Страница 19 из 47
Одолел французский, великий язык Мольера и Гюго, так неужели не справлюсь с болгарским?..
II
Джентльмены в ночи
Посвящается светлой памяти супруги моей Элизе Криницер
Рассказ об одном событии, который я хочу вам поведать, почти девяносто лет хранился в кладовых моей памяти. Поскольку оно связано с довольно-таки деликатными обстоятельствами и нравственными нормами, которые нынешним поколениям могут показаться смешными (в те времена они играли существенную, можно даже сказать фатальную, роль в судьбе человека), я не делился своими воспоминаниями даже с самыми близкими людьми, даже с женой и дочерьми. Но сегодня этому событию, по выражению юристов, вышел срок давности.
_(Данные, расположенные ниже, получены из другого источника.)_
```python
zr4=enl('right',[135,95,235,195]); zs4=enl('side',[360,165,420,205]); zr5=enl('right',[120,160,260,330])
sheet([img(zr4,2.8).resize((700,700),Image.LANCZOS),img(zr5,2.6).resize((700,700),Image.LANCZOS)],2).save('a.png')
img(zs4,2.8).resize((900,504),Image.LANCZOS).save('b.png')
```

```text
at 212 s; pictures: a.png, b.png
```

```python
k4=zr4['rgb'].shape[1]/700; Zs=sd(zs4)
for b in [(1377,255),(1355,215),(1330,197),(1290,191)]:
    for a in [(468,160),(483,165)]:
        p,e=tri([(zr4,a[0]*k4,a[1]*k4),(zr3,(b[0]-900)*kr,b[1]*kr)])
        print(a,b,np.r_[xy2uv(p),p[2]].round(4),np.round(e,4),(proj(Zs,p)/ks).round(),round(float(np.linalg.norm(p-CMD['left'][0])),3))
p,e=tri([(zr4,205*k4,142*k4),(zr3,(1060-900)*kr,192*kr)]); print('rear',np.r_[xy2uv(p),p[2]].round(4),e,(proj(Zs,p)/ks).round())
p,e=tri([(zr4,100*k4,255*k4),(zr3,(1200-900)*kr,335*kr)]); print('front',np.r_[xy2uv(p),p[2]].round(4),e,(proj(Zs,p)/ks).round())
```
Я не могу больше молчать еще и потому, что в нем замешана личность одного из самых талантливых и обаятельных духовных титанов Франции, человека сложного и порой даже патологического душевного настроя, человека с противоречивым и трудным для объяснения в рамках обычной логики характером. И, вероятно, то, о чем я расскажу, будет интересно не только широкому кругу читателей, но и специалистам, которые исследуют запутанные лабиринты человеческой психологии, а также литературоведам, выискивающим новые обстоятельства, связанные с развитием необыкновенного человеческого дарования, и которые всегда приводят к хитроумным выводам и заключениям.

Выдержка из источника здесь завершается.